Have you ever had a moment when something you’ve looked at every day, for years, suddenly reconfigures, and your entire worldview shatters and reforms with searing clarity? Well, that’s what happened when I read this Mark Trail, which reveals that “Mark,” “Cherry,” and “Rusty” are actually three adorably frolicking horses — horses that like to imagine what it would be like to be human. Everything is explained: the unnatural dialogue (based on the deliberately child-like and stilted speech that humans use when they talk to animals), the freakish morphing forms (can we really expect interspecies facial recognition to go off without a hitch?), the fact that human society as depicted has less and less basis in reality the further we get from Lost Forest. It’s sort of heartbreaking that the weirdly malformed humans we’ve spent so much time with are actually these beautiful galloping animals. Too bad Frank is going to lure them into his hunting pen and let his political buddies shoot them for sport.

Apartment 3-G, 9/11/10

Do you think that comics colorists simply have too much pride to admit when they make a mistake? I mean, technically there was no indication when Lu Ann appeared on Thursday what color her hair was supposed to be, so red was as good a guess as any. But now that we learn that Lu Ann’s hair is supposed to be a “rich brown,” and our colorists are refusing to take the hint. “No, damn you! The Lu Ann of my masturbatory fantasies is a redhead, and a redhead she will remain!”

Gil Thorp, 9/11/10

Ha ha, look at how happy Gil and Kaz look!
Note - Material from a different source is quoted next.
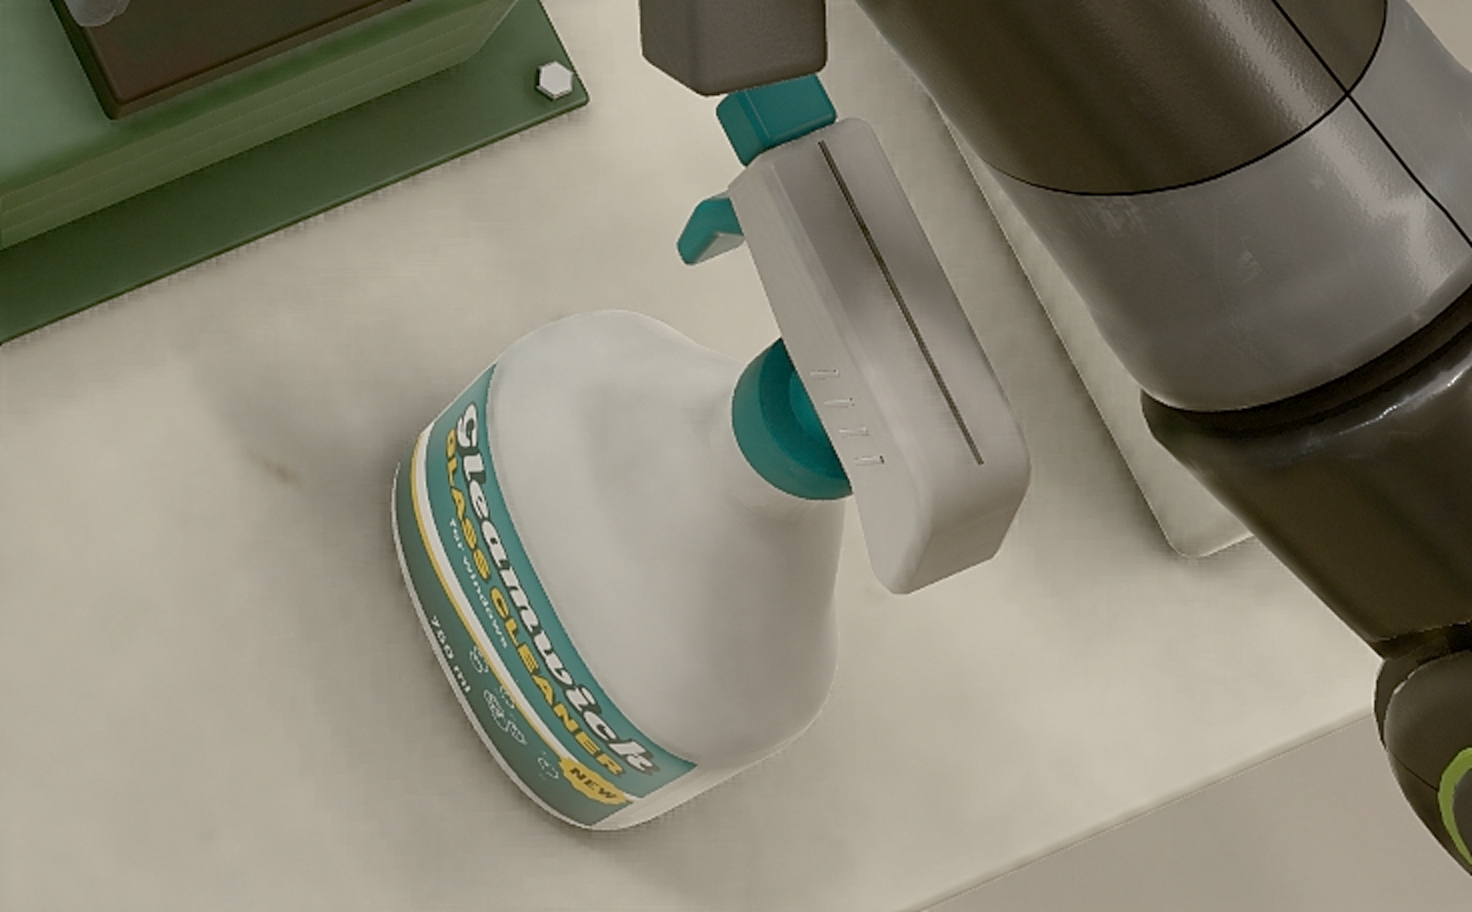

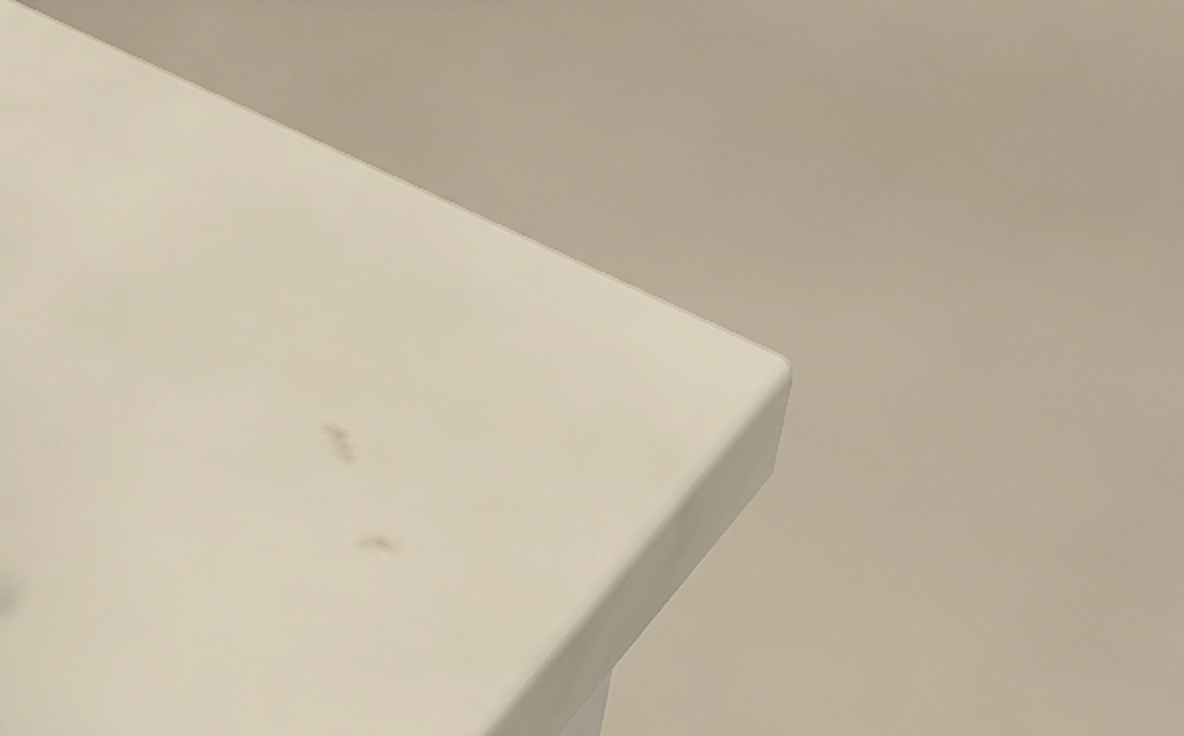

It’s because they’ve once again found someone who, as a result of some gaping emotional wound, is willing to do their jobs for them. And before the first game is even played, too!

Luann, 9/11/10

After Dirk strangles the DeGroots, the strip’s narrative will (literally) violently change directions, as it gets renamed The Talented Mr. Dirk and follows its new title character’s unseemly adventures.

Ballard Street, 9/11/10

I only discuss Ballard Street here when its “insane lunatics doing baffling things” schtick crosses over from “bonkers” to “unsettling,” and I think today’s panel, which features a sour-faced old woman engaging in harrowing self-harm, more than qualifies.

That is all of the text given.